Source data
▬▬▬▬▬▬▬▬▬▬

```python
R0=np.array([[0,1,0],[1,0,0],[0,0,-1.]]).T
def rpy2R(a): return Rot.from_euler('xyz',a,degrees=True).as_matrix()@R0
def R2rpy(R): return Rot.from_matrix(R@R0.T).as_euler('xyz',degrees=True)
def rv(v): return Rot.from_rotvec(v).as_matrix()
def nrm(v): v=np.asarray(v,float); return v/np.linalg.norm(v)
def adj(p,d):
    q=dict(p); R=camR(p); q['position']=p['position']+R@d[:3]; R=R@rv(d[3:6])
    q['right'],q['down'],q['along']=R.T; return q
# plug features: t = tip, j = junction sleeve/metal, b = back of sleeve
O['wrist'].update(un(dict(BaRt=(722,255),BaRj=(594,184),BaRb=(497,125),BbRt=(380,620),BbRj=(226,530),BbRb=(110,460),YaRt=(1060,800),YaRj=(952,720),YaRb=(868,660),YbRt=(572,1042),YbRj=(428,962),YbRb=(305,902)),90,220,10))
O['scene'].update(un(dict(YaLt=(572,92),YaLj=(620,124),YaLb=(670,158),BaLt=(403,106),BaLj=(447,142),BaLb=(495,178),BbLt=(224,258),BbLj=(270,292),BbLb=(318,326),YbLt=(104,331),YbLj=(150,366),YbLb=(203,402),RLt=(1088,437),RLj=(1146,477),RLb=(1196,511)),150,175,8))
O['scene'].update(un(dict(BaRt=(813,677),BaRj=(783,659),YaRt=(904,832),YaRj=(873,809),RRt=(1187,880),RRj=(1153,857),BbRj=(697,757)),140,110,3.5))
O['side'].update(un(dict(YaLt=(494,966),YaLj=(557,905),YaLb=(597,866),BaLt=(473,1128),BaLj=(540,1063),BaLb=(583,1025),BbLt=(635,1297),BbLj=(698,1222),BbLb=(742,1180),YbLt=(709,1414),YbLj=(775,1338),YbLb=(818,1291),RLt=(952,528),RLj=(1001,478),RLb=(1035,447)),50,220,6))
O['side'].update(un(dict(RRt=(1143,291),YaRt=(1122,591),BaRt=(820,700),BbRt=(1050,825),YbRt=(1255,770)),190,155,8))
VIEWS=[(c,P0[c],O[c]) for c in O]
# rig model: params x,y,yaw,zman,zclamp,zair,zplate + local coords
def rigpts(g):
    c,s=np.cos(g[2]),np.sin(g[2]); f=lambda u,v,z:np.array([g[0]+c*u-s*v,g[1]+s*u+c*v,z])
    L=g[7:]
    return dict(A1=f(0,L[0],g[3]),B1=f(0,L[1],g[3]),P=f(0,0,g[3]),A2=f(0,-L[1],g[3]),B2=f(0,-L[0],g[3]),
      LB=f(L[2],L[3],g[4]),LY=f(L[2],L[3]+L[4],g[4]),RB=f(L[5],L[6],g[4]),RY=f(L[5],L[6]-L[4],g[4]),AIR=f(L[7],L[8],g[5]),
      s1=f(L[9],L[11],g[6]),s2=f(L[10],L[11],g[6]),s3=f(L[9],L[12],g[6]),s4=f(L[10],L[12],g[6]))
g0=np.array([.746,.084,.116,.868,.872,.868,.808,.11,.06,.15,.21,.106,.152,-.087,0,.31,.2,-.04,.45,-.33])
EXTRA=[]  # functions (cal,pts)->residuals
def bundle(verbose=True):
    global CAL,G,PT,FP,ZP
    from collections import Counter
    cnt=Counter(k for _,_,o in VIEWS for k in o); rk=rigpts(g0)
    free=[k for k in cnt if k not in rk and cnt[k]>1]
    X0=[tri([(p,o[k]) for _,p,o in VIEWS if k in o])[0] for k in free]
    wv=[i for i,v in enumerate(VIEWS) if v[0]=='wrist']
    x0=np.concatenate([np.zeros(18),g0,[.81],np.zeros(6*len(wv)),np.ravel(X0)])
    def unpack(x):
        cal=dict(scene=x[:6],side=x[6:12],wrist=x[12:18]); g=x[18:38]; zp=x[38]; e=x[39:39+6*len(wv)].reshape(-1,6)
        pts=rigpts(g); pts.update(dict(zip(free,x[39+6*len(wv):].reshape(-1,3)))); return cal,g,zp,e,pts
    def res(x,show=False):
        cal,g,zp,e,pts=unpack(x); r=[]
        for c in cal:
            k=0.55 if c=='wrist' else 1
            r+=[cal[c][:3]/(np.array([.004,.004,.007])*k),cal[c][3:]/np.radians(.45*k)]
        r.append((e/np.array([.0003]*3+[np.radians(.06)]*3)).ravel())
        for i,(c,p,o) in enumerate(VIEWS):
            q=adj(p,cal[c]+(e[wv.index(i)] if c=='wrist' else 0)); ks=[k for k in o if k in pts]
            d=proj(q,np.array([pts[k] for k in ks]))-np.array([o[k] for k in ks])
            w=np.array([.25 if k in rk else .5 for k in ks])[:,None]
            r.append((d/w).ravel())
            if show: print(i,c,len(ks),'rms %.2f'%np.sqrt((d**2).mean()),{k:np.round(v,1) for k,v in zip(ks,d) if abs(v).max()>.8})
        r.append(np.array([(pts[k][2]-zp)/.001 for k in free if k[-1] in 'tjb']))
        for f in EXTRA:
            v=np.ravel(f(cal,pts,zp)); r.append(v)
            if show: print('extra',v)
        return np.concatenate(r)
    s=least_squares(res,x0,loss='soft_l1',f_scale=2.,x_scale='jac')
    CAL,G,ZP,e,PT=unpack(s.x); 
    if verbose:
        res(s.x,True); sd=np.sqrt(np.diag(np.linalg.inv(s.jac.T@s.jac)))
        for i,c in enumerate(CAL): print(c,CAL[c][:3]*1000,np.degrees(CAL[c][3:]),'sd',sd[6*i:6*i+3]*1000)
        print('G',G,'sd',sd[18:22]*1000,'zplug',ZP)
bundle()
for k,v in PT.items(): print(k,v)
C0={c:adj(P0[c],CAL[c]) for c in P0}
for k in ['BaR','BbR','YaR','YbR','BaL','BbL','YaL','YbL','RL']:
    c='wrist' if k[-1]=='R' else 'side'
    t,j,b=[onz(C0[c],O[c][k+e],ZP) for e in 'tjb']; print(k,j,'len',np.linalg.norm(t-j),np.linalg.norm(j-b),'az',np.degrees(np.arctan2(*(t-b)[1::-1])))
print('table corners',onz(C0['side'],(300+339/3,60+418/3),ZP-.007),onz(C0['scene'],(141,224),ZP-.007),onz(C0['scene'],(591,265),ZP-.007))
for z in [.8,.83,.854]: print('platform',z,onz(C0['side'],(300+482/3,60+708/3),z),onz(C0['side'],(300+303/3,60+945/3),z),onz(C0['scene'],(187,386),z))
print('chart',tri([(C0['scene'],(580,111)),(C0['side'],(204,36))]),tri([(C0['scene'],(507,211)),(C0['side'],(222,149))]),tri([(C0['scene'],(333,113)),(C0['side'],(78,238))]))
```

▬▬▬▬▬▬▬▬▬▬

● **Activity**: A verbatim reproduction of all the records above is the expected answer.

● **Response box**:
```python
R0=np.array([[0,1,0],[1,0,0],[0,0,-1.]]).T
def rpy2R(a): return Rot.from_euler('xyz',a,degrees=True).as_matrix()@R0
def R2rpy(R): return Rot.from_matrix(R@R0.T).as_euler('xyz',degrees=True)
def rv(v): return Rot.from_rotvec(v).as_matrix()
def nrm(v): v=np.asarray(v,float); return v/np.linalg.norm(v)
def adj(p,d):
    q=dict(p); R=camR(p); q['position']=p['position']+R@d[:3]; R=R@rv(d[3:6])
    q['right'],q['down'],q['along']=R.T; return q
# plug features: t = tip, j = junction sleeve/metal, b = back of sleeve
O['wrist'].update(un(dict(BaRt=(722,255),BaRj=(594,184),BaRb=(497,125),BbRt=(380,620),BbRj=(226,530),BbRb=(110,460),YaRt=(1060,800),YaRj=(952,720),YaRb=(868,660),YbRt=(572,1042),YbRj=(428,962),YbRb=(305,902)),90,220,10))
O['scene'].update(un(dict(YaLt=(572,92),YaLj=(620,124),YaLb=(670,158),BaLt=(403,106),BaLj=(447,142),BaLb=(495,178),BbLt=(224,258),BbLj=(270,292),BbLb=(318,326),YbLt=(104,331),YbLj=(150,366),YbLb=(203,402),RLt=(1088,437),RLj=(1146,477),RLb=(1196,511)),150,175,8))
O['scene'].update(un(dict(BaRt=(813,677),BaRj=(783,659),YaRt=(904,832),YaRj=(873,809),RRt=(1187,880),RRj=(1153,857),BbRj=(697,757)),140,110,3.5))
O['side'].update(un(dict(YaLt=(494,966),YaLj=(557,905),YaLb=(597,866),BaLt=(473,1128),BaLj=(540,1063),BaLb=(583,1025),BbLt=(635,1297),BbLj=(698,1222),BbLb=(742,1180),YbLt=(709,1414),YbLj=(775,1338),YbLb=(818,1291),RLt=(952,528),RLj=(1001,478),RLb=(1035,447)),50,220,6))
O['side'].update(un(dict(RRt=(1143,291),YaRt=(1122,591),BaRt=(820,700),BbRt=(1050,825),YbRt=(1255,770)),190,155,8))
VIEWS=[(c,P0[c],O[c]) for c in O]
# rig model: params x,y,yaw,zman,zclamp,zair,zplate + local coords
def rigpts(g):
    c,s=np.cos(g[2]),np.sin(g[2]); f=lambda u,v,z:np.array([g[0]+c*u-s*v,g[1]+s*u+c*v,z])
    L=g[7:]
    return dict(A1=f(0,L[0],g[3]),B1=f(0,L[1],g[3]),P=f(0,0,g[3]),A2=f(0,-L[1],g[3]),B2=f(0,-L[0],g[3]),
      LB=f(L[2],L[3],g[4]),LY=f(L[2],L[3]+L[4],g[4]),RB=f(L[5],L[6],g[4]),RY=f(L[5],L[6]-L[4],g[4]),AIR=f(L[7],L[8],g[5]),
      s1=f(L[9],L[11],g[6]),s2=f(L[10],L[11],g[6]),s3=f(L[9],L[12],g[6]),s4=f(L[10],L[12],g[6]))
g0=np.array([.746,.084,.116,.868,.872,.868,.808,.11,.06,.15,.21,.106,.152,-.087,0,.31,.2,-.04,.45,-.33])
EXTRA=[]  # functions (cal,pts)->residuals
def bundle(verbose=True):
    global CAL,G,PT,FP,ZP
    from collections import Counter
    cnt=Counter(k for _,_,o in VIEWS for k in o); rk=rigpts(g0)
    free=[k for k in cnt if k not in rk and cnt[k]>1]
    X0=[tri([(p,o[k]) for _,p,o in VIEWS if k in o])[0] for k in free]
    wv=[i for i,v in enumerate(VIEWS) if v[0]=='wrist']
    x0=np.concatenate([np.zeros(18),g0,[.81],np.zeros(6*len(wv)),np.ravel(X0)])
    def unpack(x):
        cal=dict(scene=x[:6],side=x[6:12],wrist=x[12:18]); g=x[18:38]; zp=x[38]; e=x[39:39+6*len(wv)].reshape(-1,6)
        pts=rigpts(g); pts.update(dict(zip(free,x[39+6*len(wv):].reshape(-1,3)))); return cal,g,zp,e,pts
    def res(x,show=False):
        cal,g,zp,e,pts=unpack(x); r=[]
        for c in cal:
            k=0.55 if c=='wrist' else 1
            r+=[cal[c][:3]/(np.array([.004,.004,.007])*k),cal[c][3:]/np.radians(.45*k)]
        r.append((e/np.array([.0003]*3+[np.radians(.06)]*3)).ravel())
        for i,(c,p,o) in enumerate(VIEWS):
            q=adj(p,cal[c]+(e[wv.index(i)] if c=='wrist' else 0)); ks=[k for k in o if k in pts]
            d=proj(q,np.array([pts[k] for k in ks]))-np.array([o[k] for k in ks])
            w=np.array([.25 if k in rk else .5 for k in ks])[:,None]
            r.append((d/w).ravel())
            if show: print(i,c,len(ks),'rms %.2f'%np.sqrt((d**2).mean()),{k:np.round(v,1) for k,v in zip(ks,d) if abs(v).max()>.8})
        r.append(np.array([(pts[k][2]-zp)/.001 for k in free if k[-1] in 'tjb']))
        for f in EXTRA:
            v=np.ravel(f(cal,pts,zp)); r.append(v)
            if show: print('extra',v)
        return np.concatenate(r)
    s=least_squares(res,x0,loss='soft_l1',f_scale=2.,x_scale='jac')
    CAL,G,ZP,e,PT=unpack(s.x); 
    if verbose:
        res(s.x,True); sd=np.sqrt(np.diag(np.linalg.inv(s.jac.T@s.jac)))
        for i,c in enumerate(CAL): print(c,CAL[c][:3]*1000,np.degrees(CAL[c][3:]),'sd',sd[6*i:6*i+3]*1000)
        print('G',G,'sd',sd[18:22]*1000,'zplug',ZP)
bundle()
for k,v in PT.items(): print(k,v)
C0={c:adj(P0[c],CAL[c]) for c in P0}
for k in ['BaR','BbR','YaR','YbR','BaL','BbL','YaL','YbL','RL']:
    c='wrist' if k[-1]=='R' else 'side'
    t,j,b=[onz(C0[c],O[c][k+e],ZP) for e in 'tjb']; print(k,j,'len',np.linalg.norm(t-j),np.linalg.norm(j-b),'az',np.degrees(np.arctan2(*(t-b)[1::-1])))
print('table corners',onz(C0['side'],(300+339/3,60+418/3),ZP-.007),onz(C0['scene'],(141,224),ZP-.007),onz(C0['scene'],(591,265),ZP-.007))
for z in [.8,.83,.854]: print('platform',z,onz(C0['side'],(300+482/3,60+708/3),z),onz(C0['side'],(300+303/3,60+945/3),z),onz(C0['scene'],(187,386),z))
print('chart',tri([(C0['scene'],(580,111)),(C0['side'],(204,36))]),tri([(C0['scene'],(507,211)),(C0['side'],(222,149))]),tri([(C0['scene'],(333,113)),(C0['side'],(78,238))]))
```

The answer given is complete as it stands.